Jogging and Motel Selfies
An Interview with Photographer Michael Max Mcleod
Last July, Mike McLeod and I took completely separate photo-centric road trips across the country. I was on my way to Minneapolis for summer camp, and he was headed to New York and back with directions to two hundred adult video arcades—not surprising for Mike. He self-publishes his photographs, which are often rooted in the darkest corners of the male psyche, under the imprint Goodbye Ranch. His zine series Casual Encounters is currently on view at the Witte de With Center for Contemporary Art in Rotterdam as part of an AA Bronson-curated exhibition within an exhibition. The following interview happened in sporadic bursts of text messages over a three-week period after we ran into each other – thanks to social media – on my first night out of town.
I. MEDIEVAL KITSCH
THE BELIEVER: Where are you right now?
MICHAEL MCLEOD: I’m at the Art Institute in Chicago. I just took candy from a Felix Gonzales-Torres sculpture. I’m Instagramming myself pretending to step on Carl Andres and touch Eva Hesses.
BLVR: Why do you keep deleting your Instagram account every few months and making a new one?
MM: I get overwhelmed and delete all of my social media accounts thinking, “That’s it, no more Internet,” but I always come back. Instagram is keeping me company while I drive across the country.
BLVR: I actually re-installed Instagram on my phone for this drive to Minneapolis. I’m glad we both had that impulse, because it let us know we were in Amarillo at the same time. When I saw you there you had just come from photographing a sex shop in an old train car. Do I have that right?
MM: It was sort of unbelievable, you and I ending up in the same Texas town on the same day right across the street from each other. It was an adult video arcade in a converted train station. I never could’ve imagined the ramshackle homemade porn shops I found in Amarillo. Pretty amazing and a little terrifying – converted barns, steel sheds. It’s that porno vernacular I’m after. Lately I’ve been calling it “medieval kitsch.”

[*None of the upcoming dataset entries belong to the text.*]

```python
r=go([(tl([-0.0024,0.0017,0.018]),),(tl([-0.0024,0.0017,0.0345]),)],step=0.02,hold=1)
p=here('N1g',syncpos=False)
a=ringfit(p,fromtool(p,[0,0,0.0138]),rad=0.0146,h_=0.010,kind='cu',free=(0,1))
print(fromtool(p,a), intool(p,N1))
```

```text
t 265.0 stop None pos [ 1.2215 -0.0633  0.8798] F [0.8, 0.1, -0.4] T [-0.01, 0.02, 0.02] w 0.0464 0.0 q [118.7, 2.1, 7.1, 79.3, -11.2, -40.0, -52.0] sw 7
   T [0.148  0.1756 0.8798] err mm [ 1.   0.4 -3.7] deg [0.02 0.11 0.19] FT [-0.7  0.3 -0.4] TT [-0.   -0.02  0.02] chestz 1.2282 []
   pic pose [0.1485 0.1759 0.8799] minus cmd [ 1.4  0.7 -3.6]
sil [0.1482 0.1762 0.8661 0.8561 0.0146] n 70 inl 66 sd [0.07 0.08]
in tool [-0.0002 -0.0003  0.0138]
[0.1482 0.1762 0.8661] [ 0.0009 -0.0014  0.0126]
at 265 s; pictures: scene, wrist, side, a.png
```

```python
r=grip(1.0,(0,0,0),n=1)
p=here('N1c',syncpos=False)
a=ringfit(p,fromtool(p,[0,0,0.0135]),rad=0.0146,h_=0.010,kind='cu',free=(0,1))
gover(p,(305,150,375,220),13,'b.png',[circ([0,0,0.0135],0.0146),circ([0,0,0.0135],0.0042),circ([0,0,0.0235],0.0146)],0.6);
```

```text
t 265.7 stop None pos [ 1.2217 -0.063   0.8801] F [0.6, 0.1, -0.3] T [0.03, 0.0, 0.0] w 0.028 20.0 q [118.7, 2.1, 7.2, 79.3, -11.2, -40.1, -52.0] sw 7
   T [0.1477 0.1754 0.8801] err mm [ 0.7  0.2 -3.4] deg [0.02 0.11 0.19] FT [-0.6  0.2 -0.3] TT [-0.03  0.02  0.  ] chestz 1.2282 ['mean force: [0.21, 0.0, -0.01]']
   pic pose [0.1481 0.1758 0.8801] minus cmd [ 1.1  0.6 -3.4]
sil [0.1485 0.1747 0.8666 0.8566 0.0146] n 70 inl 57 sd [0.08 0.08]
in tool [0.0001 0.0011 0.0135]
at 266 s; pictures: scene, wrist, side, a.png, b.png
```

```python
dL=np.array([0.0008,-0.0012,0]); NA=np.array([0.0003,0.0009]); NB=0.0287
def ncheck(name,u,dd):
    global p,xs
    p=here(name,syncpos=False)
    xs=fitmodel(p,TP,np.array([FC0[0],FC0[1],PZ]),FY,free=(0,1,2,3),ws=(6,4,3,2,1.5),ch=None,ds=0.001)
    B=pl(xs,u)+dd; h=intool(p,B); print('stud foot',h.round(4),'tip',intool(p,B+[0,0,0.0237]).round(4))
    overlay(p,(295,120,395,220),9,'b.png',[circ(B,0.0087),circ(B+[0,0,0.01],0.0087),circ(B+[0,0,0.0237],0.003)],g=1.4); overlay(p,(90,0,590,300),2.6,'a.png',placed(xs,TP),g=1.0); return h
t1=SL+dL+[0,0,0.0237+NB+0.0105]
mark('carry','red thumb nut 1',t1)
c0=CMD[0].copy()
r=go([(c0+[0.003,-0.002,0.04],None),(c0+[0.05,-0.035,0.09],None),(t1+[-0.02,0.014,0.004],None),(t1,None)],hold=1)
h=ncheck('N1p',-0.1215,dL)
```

BLVR: Medieval kitsch comes through in the photographs. There are times when it looks like you are exploring torture chambers, and the way you are photographing – blasting things with flash – seems like you are investigating crime scenes, but the pictures somehow retain some sensitivity. There’s a lot of fantasy even in the dankest, dirtiest, most hopeless scenes. You told me in Texas that you have two-hundred of these sex shops mapped out on your trip. How much variation is there among these places?
MM: Yes, torture chambers. Or psychological reprogramming labs. There’s this weird parallel with the Internet, too. These video booths are not much more than a chair, a button, a screen, and a way to feed the machine money. They’re all the same in that way, but they’re all different too. There’s definitely a standard-issue video arcade, all of which look the same. But some arcades are so outlandishly different. I get really excited about photographing those.
Legal issues surrounding the arcades differ as well. In some cities, mirrors have to be installed in each booth. In others, the booths can’t have doors; some can only have half-doors. Some have had all the glory-holes sealed over if they were outlawed. These little spaces are definitely contested as far as what a community deems acceptable.
I have mixed feelings about them. Adult video arcades are crushingly sad, the way that video and a hole in the wall has to be a social lubricant for what often goes on between men. But they’re also wonderful social pressure valves. Someone who’s conflicted between culture and desire can find freedom for a dollar.